The environment for expansion continues to improve as well. Exploration and production concerns are putting more wells in one drilling location to employ longer laterals. This increases their efficiency and lowers their costs in getting energy out of the ground.

Infrastructure also is being expanded.  Railroad lines are being extended and new pipelines are being built. Calumet Specialty Product Partners (CLMT), through a partnership, just broke ground on the first new U.S. refinery since 1976 in North Dakota. This venture is to produce the diesel fuel to supply the rigs and other drilling facilities in the region.

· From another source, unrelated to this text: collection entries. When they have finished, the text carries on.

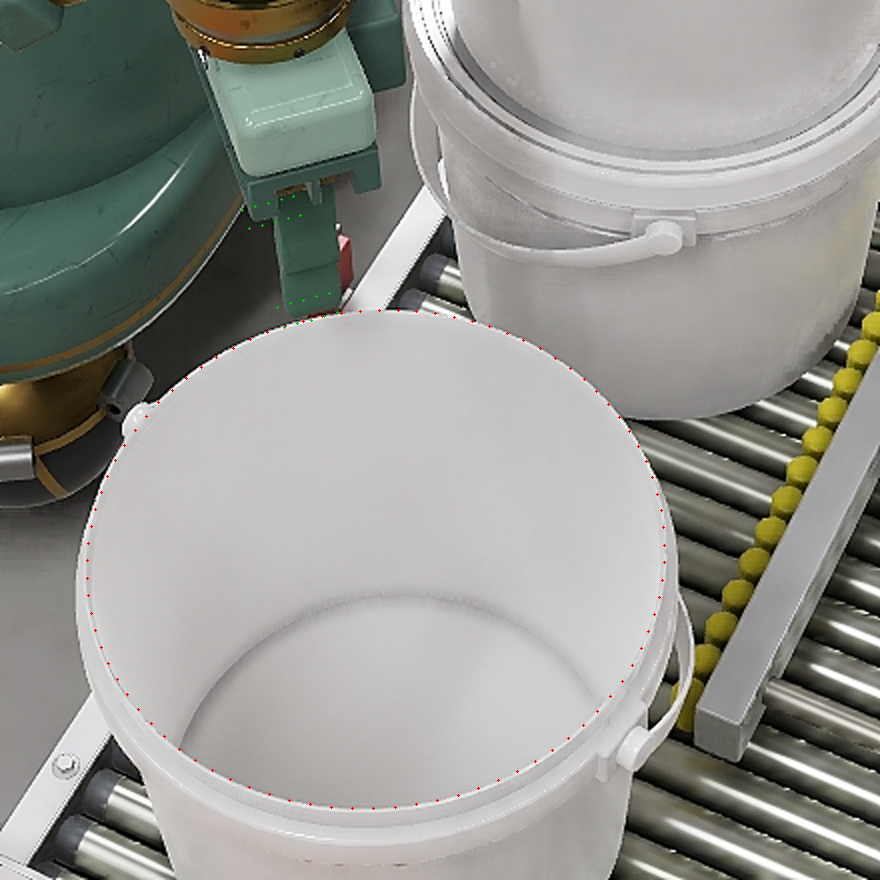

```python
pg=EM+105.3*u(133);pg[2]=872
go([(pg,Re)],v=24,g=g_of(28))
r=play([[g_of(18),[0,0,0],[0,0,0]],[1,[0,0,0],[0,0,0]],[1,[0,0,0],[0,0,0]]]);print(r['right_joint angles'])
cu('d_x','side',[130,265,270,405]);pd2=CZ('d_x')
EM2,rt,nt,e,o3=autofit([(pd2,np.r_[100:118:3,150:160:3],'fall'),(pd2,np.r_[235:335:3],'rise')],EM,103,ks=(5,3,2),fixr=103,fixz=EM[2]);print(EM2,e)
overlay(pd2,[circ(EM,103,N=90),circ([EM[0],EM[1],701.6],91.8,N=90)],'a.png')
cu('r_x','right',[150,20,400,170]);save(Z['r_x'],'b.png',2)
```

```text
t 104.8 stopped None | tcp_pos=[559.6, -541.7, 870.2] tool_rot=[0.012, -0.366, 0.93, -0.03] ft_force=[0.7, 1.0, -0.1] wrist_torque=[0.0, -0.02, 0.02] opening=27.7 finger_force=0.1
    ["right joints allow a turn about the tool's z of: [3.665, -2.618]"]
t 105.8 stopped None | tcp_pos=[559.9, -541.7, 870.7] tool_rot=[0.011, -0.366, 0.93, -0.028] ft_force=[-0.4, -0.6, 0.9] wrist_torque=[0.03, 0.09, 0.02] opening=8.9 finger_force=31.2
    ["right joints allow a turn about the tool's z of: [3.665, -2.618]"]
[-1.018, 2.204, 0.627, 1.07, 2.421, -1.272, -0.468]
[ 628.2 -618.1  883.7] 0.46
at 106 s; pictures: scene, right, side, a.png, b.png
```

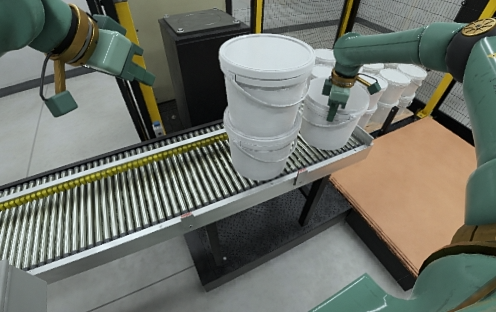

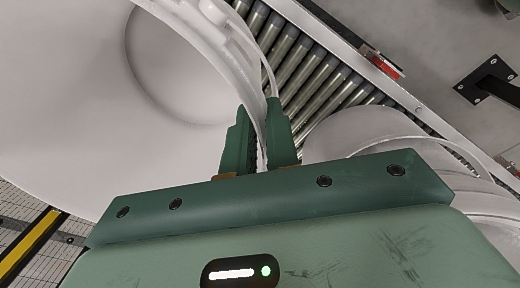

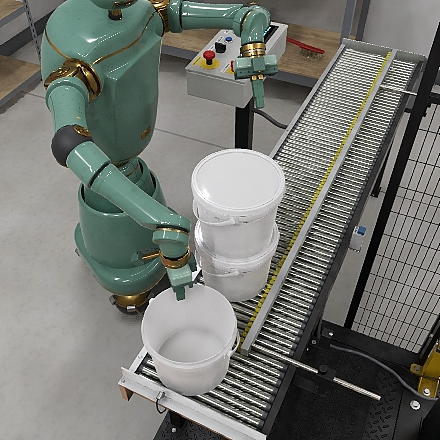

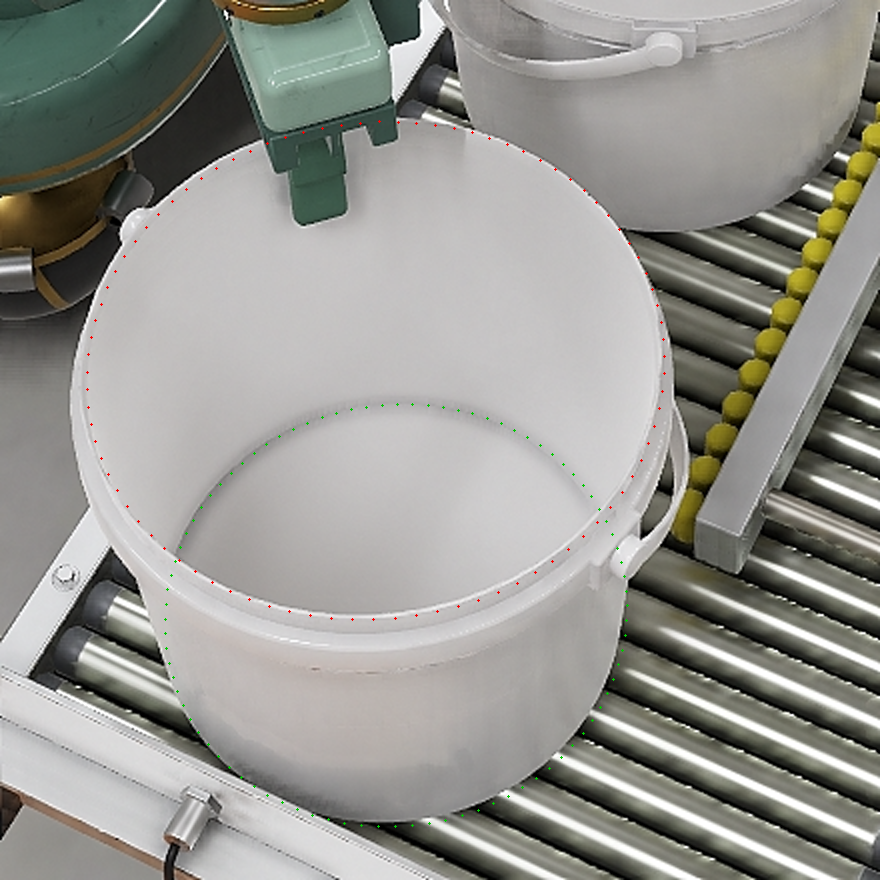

There are two other things which I believe can spur greater performance for these Bakken producers for the rest of the year. One is a rotation out of the defensive sectors (utilities, consumer staples, healthcare) into higher growing sectors like energy and technology that also have cheaper valuations.

I also believe the oil majors will pick up their pace of acquisitions in this region as it is a logical and cheap way to add to production and reserves.

 Here are two Bakken producers I would keep an eye on.

Oasis Petroleum (OAS) -- The last time I talked about this stock in October it was trading at $30 a share. Oasis is now at $37 but continuing to deliver results. In its earnings report this week, the company easily beat expectations on both the top and the bottom lines. It was the fifth straight quarter the company beat consensus on both earnings and sales. Revenue increased an impressive 79% year on year. Operating cash flow is up almost 800% since FY2010 closed. The stock is too cheap at under 12x 2014's projected earnings. OAS sports a minuscule five year projected PEG (.43) as well.

Whiting Petroleum (WLL) -- Another Bakken producer that beat on the top and the bottom lines when it reported results in late April. Average daily production was up 10% year on year on the barrels of oil equivalent/day basis after being up 22% year on year in the previous quarter. The company estimates it will deliver a 12% to 16% production gain for the full year. The stock is cheap at just over 4x operating cash flow. The stock trades at just under $48 a share.

JP Morgan went to "Overweight" on the equity in April and lifted its price target to $65 a share. The bank's analyst noted the change was driven by Whiting trading at significantly less than its net asset value and the equity has more potential upside if its pilot drilling programs are successful in promising new sites.